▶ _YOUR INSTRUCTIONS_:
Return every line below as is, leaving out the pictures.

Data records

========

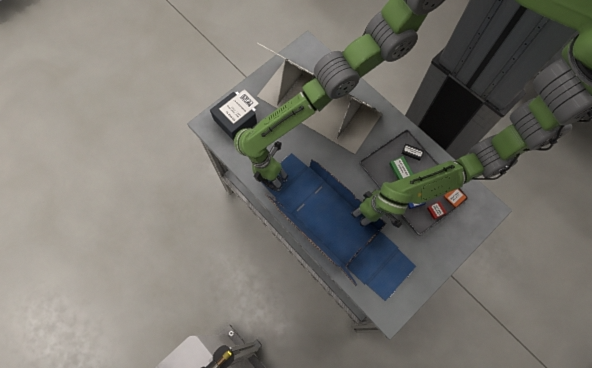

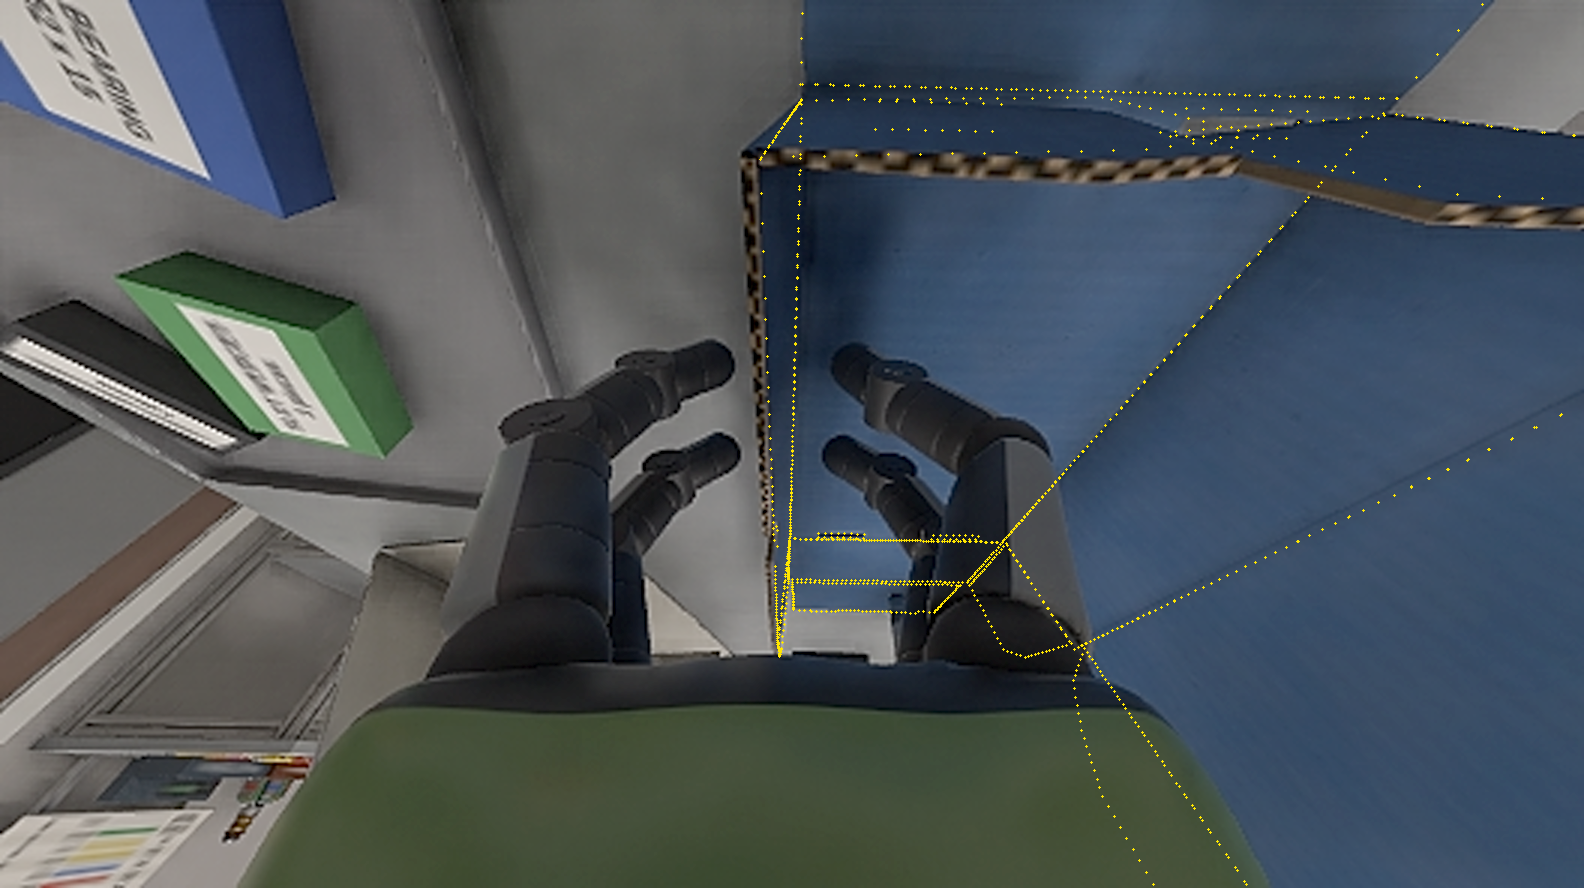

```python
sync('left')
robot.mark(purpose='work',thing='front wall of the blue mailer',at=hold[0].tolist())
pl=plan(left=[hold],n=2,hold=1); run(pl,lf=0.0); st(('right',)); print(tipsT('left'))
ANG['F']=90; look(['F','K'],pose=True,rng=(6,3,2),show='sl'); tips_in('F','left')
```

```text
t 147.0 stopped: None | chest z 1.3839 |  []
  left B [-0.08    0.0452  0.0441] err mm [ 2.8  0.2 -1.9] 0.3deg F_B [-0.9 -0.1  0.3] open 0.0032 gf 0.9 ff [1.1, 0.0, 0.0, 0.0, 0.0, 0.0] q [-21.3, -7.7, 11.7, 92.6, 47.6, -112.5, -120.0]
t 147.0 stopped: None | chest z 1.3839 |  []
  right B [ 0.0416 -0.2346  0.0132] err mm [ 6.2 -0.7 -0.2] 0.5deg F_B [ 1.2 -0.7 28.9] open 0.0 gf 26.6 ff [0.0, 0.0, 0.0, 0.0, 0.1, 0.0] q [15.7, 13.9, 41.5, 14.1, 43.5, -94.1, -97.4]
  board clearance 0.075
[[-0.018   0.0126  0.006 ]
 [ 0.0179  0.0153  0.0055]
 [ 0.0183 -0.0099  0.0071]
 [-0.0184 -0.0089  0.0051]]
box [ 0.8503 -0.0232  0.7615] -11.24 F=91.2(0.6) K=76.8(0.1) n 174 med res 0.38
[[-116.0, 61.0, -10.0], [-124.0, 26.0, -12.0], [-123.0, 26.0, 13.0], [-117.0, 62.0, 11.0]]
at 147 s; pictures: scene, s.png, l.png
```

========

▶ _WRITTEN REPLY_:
```python
sync('left')
robot.mark(purpose='work',thing='front wall of the blue mailer',at=hold[0].tolist())
pl=plan(left=[hold],n=2,hold=1); run(pl,lf=0.0); st(('right',)); print(tipsT('left'))
ANG['F']=90; look(['F','K'],pose=True,rng=(6,3,2),show='sl'); tips_in('F','left')
```

```text
t 147.0 stopped: None | chest z 1.3839 |  []
  left B [-0.08    0.0452  0.0441] err mm [ 2.8  0.2 -1.9] 0.3deg F_B [-0.9 -0.1  0.3] open 0.0032 gf 0.9 ff [1.1, 0.0, 0.0, 0.0, 0.0, 0.0] q [-21.3, -7.7, 11.7, 92.6, 47.6, -112.5, -120.0]
t 147.0 stopped: None | chest z 1.3839 |  []
  right B [ 0.0416 -0.2346  0.0132] err mm [ 6.2 -0.7 -0.2] 0.5deg F_B [ 1.2 -0.7 28.9] open 0.0 gf 26.6 ff [0.0, 0.0, 0.0, 0.0, 0.1, 0.0] q [15.7, 13.9, 41.5, 14.1, 43.5, -94.1, -97.4]
  board clearance 0.075
[[-0.018   0.0126  0.006 ]
 [ 0.0179  0.0153  0.0055]
 [ 0.0183 -0.0099  0.0071]
 [-0.0184 -0.0089  0.0051]]
box [ 0.8503 -0.0232  0.7615] -11.24 F=91.2(0.6) K=76.8(0.1) n 174 med res 0.38
[[-116.0, 61.0, -10.0], [-124.0, 26.0, -12.0], [-123.0, 26.0, 13.0], [-117.0, 62.0, 11.0]]
at 147 s; pictures: scene, s.png, l.png
```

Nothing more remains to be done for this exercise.